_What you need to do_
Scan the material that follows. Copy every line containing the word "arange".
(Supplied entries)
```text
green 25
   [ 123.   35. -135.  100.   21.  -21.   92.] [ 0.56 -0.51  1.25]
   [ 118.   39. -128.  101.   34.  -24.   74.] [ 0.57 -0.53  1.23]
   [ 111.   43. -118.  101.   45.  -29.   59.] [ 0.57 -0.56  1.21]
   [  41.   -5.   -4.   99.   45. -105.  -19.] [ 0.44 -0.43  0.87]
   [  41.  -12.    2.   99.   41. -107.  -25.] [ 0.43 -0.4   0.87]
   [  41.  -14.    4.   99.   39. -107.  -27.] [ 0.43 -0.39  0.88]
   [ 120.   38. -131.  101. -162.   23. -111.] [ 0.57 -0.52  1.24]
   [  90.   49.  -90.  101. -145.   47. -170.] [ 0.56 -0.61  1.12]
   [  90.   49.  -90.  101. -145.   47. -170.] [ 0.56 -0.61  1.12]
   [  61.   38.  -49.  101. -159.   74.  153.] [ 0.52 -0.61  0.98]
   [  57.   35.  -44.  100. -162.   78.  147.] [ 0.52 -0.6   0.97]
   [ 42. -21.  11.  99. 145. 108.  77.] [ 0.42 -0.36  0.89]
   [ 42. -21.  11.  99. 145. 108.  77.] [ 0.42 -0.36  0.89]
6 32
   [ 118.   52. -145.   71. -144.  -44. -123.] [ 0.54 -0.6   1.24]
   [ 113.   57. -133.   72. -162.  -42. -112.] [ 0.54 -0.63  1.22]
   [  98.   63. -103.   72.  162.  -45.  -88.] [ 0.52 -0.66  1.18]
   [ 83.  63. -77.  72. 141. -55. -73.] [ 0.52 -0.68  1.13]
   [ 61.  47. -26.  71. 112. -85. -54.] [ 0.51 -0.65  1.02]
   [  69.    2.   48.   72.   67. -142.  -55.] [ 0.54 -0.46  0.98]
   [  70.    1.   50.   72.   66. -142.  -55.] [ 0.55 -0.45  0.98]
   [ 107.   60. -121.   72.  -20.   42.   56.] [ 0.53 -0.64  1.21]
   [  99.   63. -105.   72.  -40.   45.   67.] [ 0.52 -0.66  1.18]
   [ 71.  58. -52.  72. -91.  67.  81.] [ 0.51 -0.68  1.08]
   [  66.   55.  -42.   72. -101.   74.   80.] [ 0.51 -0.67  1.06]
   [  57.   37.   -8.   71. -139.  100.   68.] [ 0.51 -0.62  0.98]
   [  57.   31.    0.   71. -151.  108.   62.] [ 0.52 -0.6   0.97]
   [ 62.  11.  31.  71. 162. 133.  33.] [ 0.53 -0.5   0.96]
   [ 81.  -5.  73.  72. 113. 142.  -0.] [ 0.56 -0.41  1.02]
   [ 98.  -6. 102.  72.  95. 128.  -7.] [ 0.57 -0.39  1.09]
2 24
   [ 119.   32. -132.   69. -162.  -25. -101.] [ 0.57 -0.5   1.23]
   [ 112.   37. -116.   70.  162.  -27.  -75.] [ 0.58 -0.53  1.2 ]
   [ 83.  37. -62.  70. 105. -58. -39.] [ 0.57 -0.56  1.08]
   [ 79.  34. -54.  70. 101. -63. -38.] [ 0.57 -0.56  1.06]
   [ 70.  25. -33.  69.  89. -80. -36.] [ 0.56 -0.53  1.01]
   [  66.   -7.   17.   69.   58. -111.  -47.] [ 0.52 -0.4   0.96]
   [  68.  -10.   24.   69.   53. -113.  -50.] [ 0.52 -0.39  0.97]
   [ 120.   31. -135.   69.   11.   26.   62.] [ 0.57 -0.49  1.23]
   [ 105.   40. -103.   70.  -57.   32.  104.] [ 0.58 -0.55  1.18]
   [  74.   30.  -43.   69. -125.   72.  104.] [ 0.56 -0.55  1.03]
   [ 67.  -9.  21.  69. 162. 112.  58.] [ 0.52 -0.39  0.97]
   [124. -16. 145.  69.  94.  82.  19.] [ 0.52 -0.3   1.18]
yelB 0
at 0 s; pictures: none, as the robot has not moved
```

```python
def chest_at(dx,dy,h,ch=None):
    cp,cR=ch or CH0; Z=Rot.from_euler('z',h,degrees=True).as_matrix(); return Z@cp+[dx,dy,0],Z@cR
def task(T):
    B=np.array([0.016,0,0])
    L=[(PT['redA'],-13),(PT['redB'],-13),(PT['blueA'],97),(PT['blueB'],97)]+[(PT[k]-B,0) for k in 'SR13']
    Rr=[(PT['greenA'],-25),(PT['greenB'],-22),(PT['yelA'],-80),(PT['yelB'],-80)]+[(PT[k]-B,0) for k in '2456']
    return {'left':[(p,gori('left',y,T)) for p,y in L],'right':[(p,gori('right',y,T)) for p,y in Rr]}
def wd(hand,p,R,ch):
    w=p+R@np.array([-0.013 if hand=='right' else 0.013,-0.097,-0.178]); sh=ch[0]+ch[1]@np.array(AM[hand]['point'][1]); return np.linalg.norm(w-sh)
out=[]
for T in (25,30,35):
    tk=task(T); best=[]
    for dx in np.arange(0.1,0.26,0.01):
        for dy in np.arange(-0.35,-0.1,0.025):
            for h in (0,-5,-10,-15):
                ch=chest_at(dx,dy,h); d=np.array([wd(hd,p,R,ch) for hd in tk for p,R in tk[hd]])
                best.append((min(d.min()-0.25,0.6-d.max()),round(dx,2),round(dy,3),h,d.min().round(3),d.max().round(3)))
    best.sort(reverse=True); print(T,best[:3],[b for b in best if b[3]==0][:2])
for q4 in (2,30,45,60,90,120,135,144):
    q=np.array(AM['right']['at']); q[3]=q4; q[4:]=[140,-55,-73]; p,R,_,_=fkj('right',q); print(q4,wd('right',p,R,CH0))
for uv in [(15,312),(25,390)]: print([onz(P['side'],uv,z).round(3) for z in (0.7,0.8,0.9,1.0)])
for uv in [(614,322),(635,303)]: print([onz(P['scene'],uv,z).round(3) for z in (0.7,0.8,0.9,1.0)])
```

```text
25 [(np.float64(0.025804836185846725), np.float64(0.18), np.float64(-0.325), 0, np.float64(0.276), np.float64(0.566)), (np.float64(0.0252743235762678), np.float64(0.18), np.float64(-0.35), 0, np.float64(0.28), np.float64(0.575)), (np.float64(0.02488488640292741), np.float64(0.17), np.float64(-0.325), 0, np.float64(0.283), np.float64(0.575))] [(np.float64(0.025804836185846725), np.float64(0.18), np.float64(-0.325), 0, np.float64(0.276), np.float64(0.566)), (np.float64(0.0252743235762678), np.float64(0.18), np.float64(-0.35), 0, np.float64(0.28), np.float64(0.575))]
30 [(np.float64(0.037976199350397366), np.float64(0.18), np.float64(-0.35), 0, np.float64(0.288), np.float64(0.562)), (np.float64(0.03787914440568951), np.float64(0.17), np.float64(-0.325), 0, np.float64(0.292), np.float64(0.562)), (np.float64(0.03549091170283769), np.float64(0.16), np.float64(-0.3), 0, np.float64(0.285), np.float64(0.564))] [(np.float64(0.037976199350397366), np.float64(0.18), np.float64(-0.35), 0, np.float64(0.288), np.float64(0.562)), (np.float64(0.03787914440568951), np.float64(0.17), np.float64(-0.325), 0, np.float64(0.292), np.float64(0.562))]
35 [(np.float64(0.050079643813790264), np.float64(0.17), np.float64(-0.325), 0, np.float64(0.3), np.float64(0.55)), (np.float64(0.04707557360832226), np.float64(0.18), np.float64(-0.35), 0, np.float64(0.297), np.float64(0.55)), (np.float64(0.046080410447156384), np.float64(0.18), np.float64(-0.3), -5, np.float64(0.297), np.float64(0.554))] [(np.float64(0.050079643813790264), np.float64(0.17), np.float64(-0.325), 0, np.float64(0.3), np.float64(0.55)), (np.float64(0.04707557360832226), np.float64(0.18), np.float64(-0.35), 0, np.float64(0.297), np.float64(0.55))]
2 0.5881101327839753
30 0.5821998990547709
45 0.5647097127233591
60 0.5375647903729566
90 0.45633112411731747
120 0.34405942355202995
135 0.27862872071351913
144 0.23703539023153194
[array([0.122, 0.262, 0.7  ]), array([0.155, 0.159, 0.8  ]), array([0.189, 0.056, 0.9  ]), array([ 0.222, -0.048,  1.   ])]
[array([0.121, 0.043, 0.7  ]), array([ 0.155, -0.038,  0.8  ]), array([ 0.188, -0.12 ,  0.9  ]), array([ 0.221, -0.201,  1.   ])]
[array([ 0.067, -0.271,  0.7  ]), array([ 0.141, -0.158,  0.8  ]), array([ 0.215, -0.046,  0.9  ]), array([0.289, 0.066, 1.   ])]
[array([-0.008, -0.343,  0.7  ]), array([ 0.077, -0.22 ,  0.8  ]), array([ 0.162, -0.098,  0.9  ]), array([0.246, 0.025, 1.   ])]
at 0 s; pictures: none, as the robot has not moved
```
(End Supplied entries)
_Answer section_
    for dx in np.arange(0.1,0.26,0.01):
        for dy in np.arange(-0.35,-0.1,0.025):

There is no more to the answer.